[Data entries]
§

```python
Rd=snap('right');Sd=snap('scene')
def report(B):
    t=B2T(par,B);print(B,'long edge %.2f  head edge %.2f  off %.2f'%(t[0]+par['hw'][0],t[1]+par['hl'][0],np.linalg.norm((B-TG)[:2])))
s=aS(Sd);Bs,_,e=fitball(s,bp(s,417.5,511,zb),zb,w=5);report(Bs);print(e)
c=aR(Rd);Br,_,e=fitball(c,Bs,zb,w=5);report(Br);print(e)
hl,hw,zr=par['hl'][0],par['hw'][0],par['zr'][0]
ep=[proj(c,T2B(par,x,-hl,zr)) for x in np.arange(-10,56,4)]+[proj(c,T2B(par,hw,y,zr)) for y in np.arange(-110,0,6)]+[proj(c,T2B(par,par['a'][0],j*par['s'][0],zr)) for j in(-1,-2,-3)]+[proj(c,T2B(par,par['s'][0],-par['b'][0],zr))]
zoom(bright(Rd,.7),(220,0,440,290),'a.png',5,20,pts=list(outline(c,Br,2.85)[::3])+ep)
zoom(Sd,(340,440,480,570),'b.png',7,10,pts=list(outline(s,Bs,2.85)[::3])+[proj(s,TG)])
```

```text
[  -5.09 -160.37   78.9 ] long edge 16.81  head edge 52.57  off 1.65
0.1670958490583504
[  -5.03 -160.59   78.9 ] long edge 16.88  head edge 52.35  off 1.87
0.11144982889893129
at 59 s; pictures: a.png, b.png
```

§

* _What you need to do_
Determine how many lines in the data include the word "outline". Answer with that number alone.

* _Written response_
2